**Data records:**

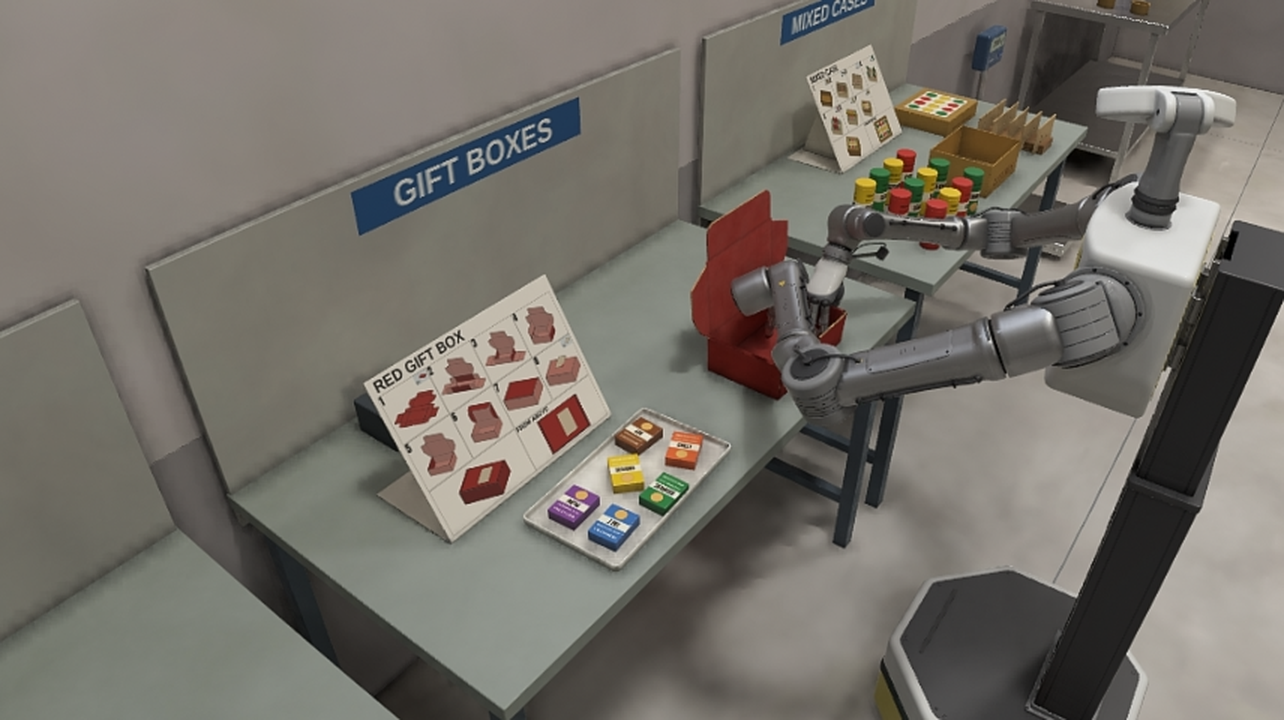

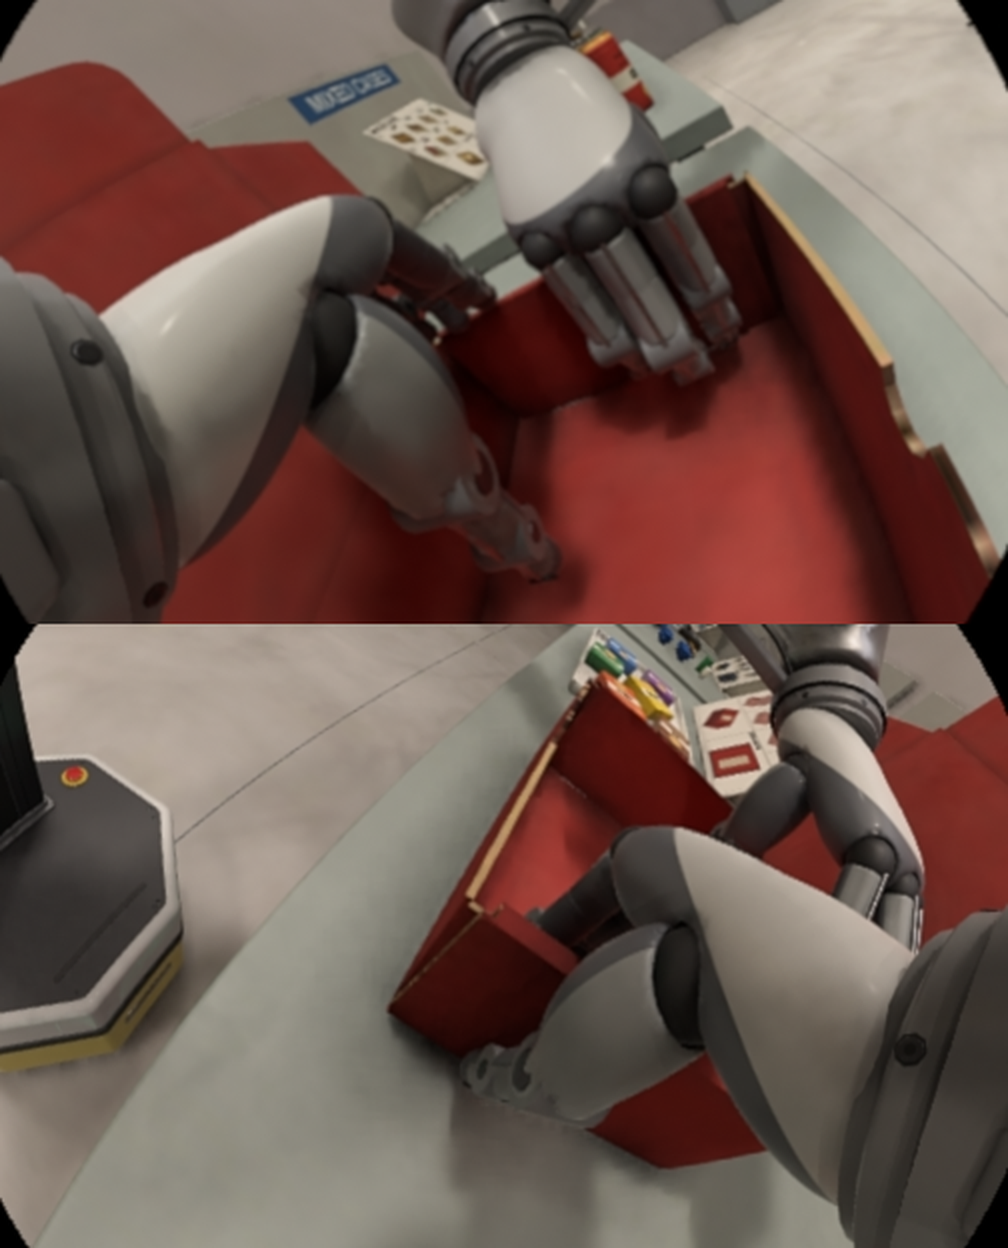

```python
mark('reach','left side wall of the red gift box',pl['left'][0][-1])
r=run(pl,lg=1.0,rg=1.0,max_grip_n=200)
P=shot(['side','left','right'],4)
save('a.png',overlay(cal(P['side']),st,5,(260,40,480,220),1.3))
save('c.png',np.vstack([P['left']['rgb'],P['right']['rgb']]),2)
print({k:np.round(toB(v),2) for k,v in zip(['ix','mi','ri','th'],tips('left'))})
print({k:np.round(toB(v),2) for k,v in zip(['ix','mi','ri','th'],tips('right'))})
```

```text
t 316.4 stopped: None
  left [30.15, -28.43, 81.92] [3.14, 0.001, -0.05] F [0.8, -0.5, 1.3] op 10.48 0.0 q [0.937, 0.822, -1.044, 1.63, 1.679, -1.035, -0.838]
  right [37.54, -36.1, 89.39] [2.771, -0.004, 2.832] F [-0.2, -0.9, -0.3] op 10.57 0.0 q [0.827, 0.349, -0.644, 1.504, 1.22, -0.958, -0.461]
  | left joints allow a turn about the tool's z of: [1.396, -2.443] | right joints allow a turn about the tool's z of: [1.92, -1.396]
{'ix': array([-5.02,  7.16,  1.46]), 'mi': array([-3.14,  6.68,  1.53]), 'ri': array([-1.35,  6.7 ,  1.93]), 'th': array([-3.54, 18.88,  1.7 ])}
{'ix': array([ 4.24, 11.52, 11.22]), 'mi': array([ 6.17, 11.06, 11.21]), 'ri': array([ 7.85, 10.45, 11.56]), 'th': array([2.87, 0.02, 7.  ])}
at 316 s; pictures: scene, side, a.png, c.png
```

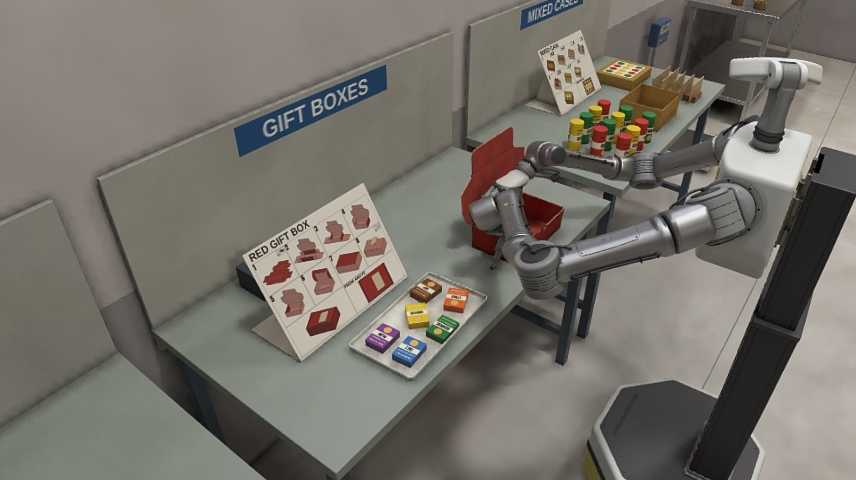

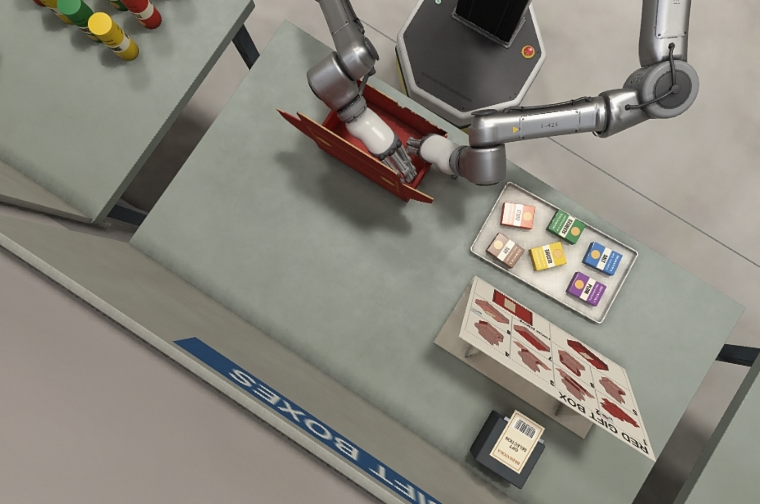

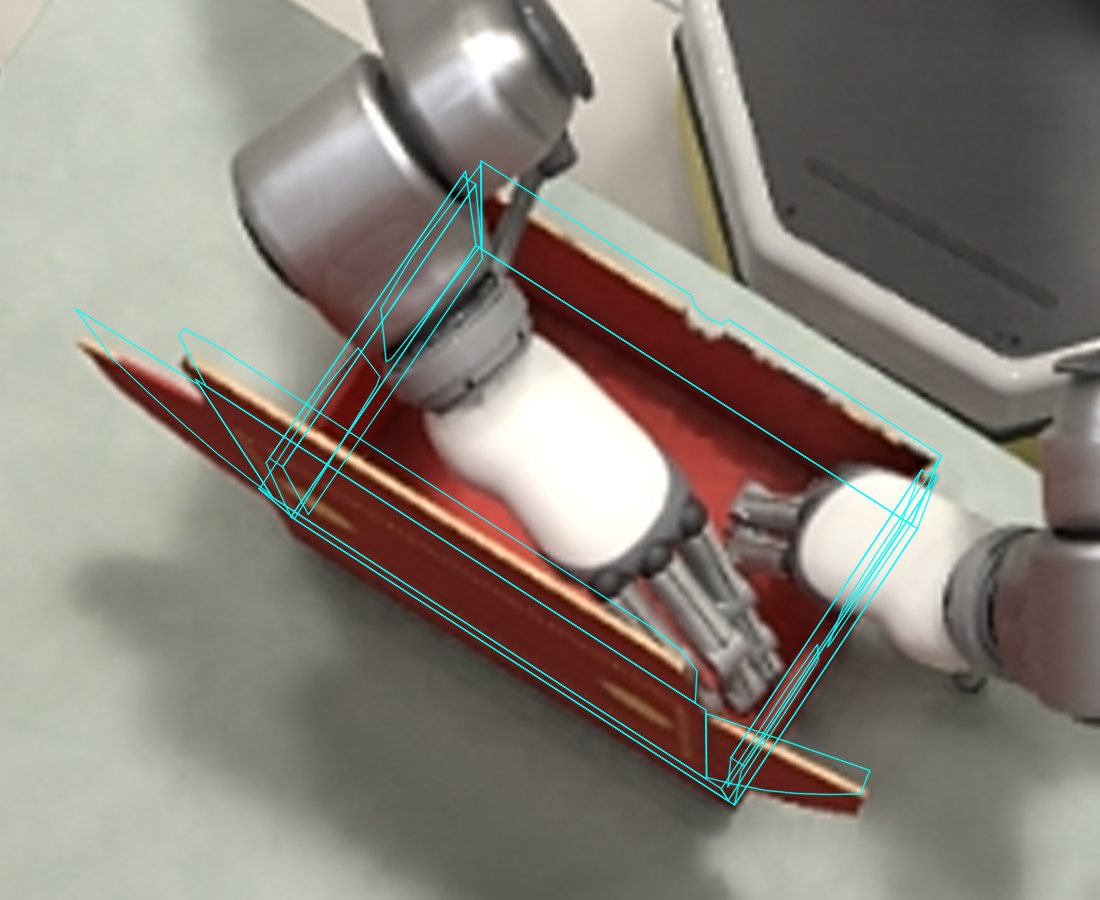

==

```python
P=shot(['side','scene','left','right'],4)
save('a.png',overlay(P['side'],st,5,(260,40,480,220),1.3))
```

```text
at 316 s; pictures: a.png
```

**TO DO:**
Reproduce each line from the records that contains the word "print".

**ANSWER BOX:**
print({k:np.round(toB(v),2) for k,v in zip(['ix','mi','ri','th'],tips('left'))})
print({k:np.round(toB(v),2) for k,v in zip(['ix','mi','ri','th'],tips('right'))})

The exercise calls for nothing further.